La Voix du Nord évoque le phénomène dans ses éditions du 25 et du 26 octobre 2010:

Une forte bourrasque fait des dégâts cour Richez, à Lambersart

La bourrasque n'a duré que quelques minutes, dimanche vers 17h15. Suffisamment pour faire des dégâts dans six maisons de la cour Richez, rue Bouveur dans le quartier de Canteleu, à Lambersart. ...

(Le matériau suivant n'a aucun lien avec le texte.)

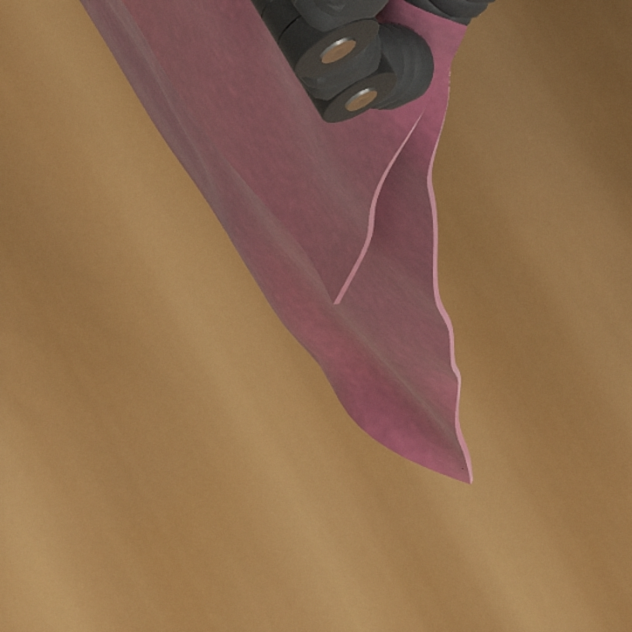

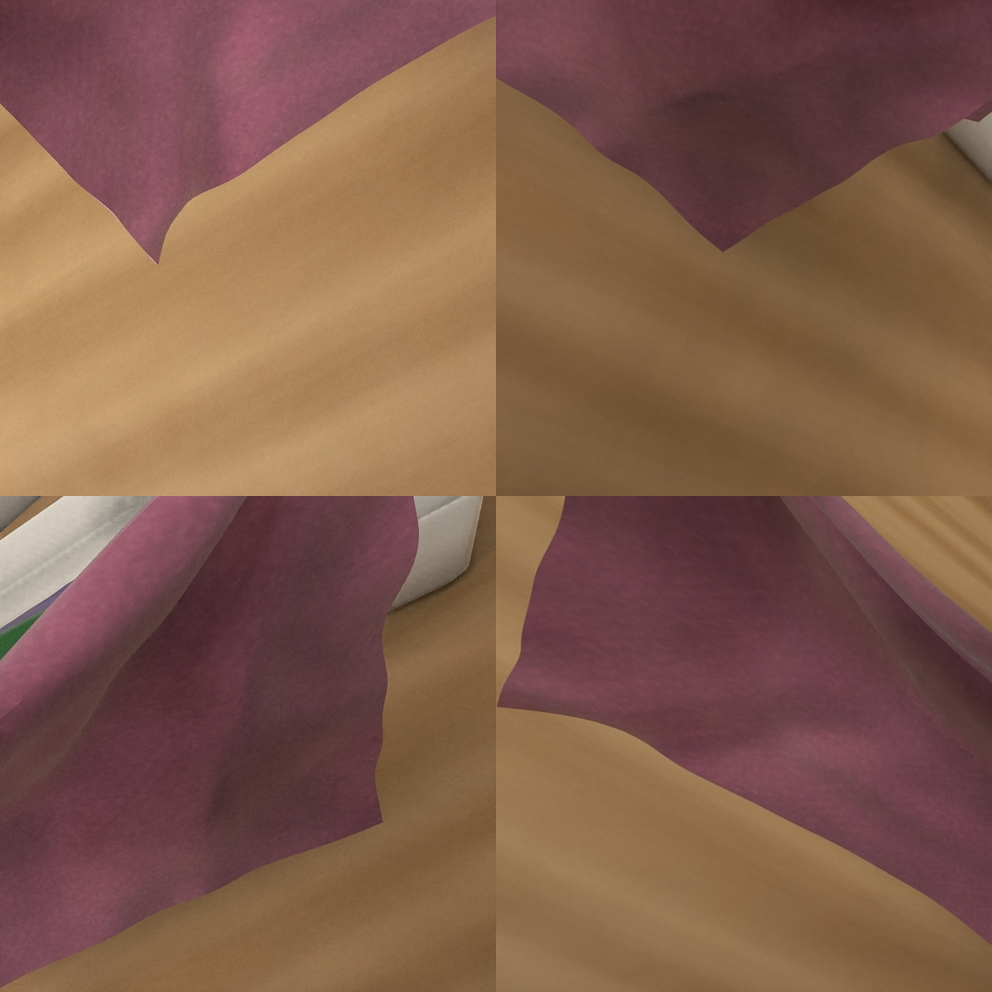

Vincent Verbeke était chez lui quand ça a commencé : « D'abord une pluie battante, puis quelques grêlons, et enfin, une bourrasque ». Le Lambersartois ne pourra que constater les dégâts : sa toiture est abîmée, les faîtières se sont envolées. Le lendemain (hier), plusieurs voisins se sont retrouvés dans la petite allée pour comparer leur infortune. Chez une vieille dame, la toiture de l'extension à la petite maison est désormais béante... et la tôle ondulée, composée d'amiante, repose le long des murs. « C'est les vacances et les gamins jouent tout près », s'inquiète un riverain. La maison juste en face de celle de Vincent Verbeke a la cour couverte de tuiles, la persienne est de travers, tout comme la gouttière. « A la mairie, on m'a dit que c'était trop localisé pour pouvoir demander le classement en catastrophe naturelle », regrette le jeune homme. Comme ses voisins, il préparait hier son dossier, en espérant se faire indemniser au mieux par son assureur.